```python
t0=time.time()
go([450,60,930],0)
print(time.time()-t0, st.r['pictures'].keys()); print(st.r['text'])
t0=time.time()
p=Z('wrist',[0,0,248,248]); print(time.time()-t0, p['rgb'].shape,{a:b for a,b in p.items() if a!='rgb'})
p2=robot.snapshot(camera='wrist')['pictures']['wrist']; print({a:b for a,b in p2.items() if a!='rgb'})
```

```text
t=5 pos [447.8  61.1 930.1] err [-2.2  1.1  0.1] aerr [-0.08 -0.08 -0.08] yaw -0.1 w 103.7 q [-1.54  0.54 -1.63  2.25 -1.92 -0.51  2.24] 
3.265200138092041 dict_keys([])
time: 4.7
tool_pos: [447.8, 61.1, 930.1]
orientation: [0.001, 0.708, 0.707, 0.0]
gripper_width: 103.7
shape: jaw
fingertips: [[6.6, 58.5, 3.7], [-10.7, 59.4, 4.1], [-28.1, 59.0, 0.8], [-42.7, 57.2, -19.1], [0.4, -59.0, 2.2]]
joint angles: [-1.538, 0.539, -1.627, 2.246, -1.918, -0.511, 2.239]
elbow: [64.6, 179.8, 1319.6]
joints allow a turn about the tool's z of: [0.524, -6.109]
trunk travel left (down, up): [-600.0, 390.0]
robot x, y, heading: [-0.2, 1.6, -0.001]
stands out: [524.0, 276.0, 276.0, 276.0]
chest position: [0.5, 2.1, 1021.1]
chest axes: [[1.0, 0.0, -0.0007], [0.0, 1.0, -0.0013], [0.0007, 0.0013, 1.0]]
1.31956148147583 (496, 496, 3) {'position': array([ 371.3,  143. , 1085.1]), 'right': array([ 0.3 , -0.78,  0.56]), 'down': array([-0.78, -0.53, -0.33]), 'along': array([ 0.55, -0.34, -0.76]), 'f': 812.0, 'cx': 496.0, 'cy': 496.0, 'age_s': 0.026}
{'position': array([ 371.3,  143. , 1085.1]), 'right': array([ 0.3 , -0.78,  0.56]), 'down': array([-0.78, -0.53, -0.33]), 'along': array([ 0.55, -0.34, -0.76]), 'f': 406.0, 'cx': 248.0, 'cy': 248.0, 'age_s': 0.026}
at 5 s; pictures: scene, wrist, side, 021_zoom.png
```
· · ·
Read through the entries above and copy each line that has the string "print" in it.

print(time.time()-t0, st.r['pictures'].keys()); print(st.r['text'])
p=Z('wrist',[0,0,248,248]); print(time.time()-t0, p['rgb'].shape,{a:b for a,b in p.items() if a!='rgb'})
p2=robot.snapshot(camera='wrist')['pictures']['wrist']; print({a:b for a,b in p2.items() if a!='rgb'})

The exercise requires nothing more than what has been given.